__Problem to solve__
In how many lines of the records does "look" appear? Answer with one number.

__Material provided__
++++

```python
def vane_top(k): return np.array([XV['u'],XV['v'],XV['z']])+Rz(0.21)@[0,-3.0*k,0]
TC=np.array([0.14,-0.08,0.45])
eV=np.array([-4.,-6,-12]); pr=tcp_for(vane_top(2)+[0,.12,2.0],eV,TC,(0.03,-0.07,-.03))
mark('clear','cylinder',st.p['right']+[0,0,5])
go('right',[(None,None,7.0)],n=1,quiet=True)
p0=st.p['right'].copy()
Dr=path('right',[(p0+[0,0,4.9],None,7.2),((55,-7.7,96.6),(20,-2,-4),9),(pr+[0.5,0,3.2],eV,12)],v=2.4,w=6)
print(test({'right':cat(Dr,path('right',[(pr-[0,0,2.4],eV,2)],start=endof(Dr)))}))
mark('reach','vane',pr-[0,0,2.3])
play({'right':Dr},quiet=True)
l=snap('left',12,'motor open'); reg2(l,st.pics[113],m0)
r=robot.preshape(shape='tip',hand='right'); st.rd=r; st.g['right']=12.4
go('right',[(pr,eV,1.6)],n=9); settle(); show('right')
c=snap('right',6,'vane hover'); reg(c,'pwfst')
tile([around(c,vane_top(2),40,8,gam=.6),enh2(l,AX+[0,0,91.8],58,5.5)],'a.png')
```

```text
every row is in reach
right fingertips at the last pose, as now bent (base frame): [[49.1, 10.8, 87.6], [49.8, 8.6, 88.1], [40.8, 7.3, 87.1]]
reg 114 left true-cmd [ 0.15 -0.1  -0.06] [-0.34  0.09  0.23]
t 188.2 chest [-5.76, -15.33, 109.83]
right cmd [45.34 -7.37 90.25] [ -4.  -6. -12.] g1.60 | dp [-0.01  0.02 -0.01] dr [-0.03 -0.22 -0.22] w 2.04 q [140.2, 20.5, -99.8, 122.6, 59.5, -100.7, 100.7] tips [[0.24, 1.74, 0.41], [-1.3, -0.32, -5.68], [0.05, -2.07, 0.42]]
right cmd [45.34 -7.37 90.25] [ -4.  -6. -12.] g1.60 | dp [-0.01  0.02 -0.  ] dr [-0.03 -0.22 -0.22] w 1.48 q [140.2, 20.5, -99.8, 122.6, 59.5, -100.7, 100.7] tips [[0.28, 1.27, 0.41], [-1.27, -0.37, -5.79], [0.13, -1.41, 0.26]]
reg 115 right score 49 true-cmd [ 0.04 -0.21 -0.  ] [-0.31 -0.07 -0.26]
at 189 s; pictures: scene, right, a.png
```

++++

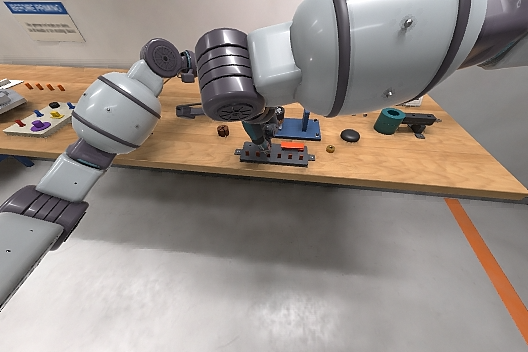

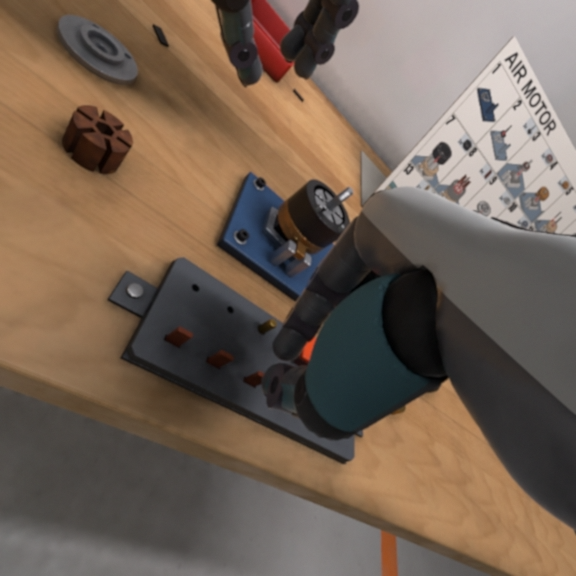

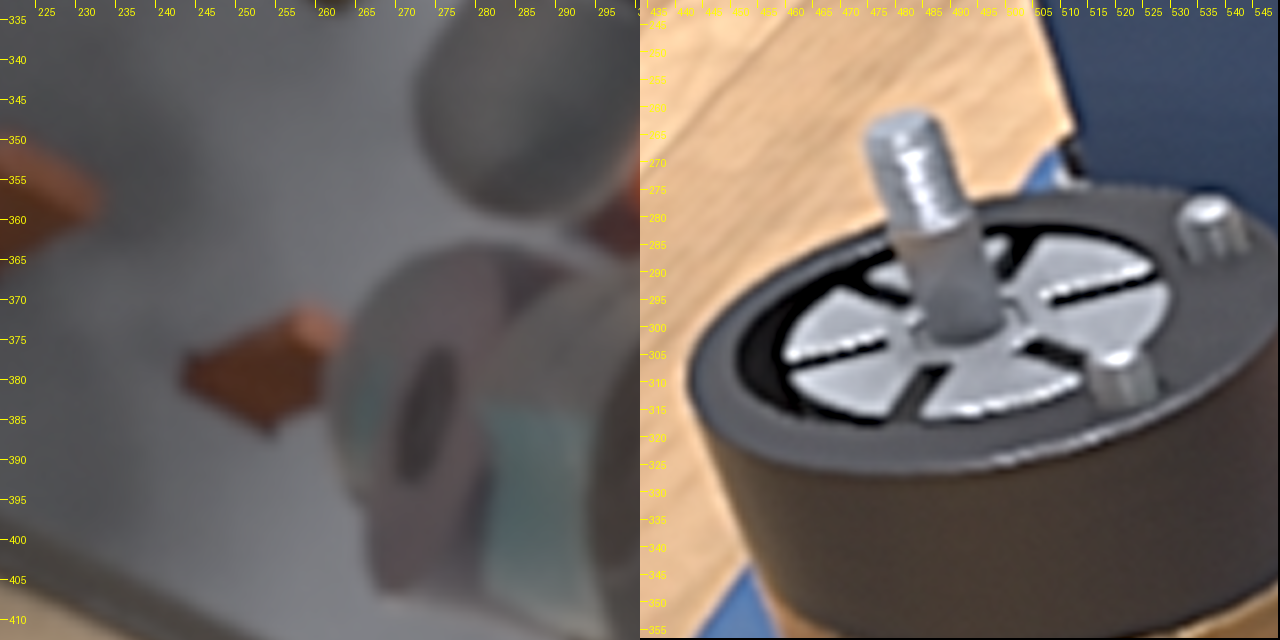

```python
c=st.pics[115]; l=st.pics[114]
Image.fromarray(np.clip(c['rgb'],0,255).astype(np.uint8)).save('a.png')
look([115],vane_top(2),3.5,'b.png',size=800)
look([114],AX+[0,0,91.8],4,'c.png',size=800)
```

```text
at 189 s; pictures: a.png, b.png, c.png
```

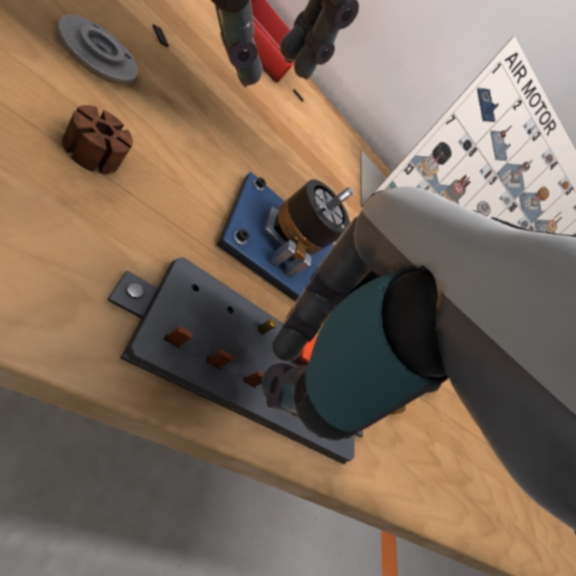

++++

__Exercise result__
2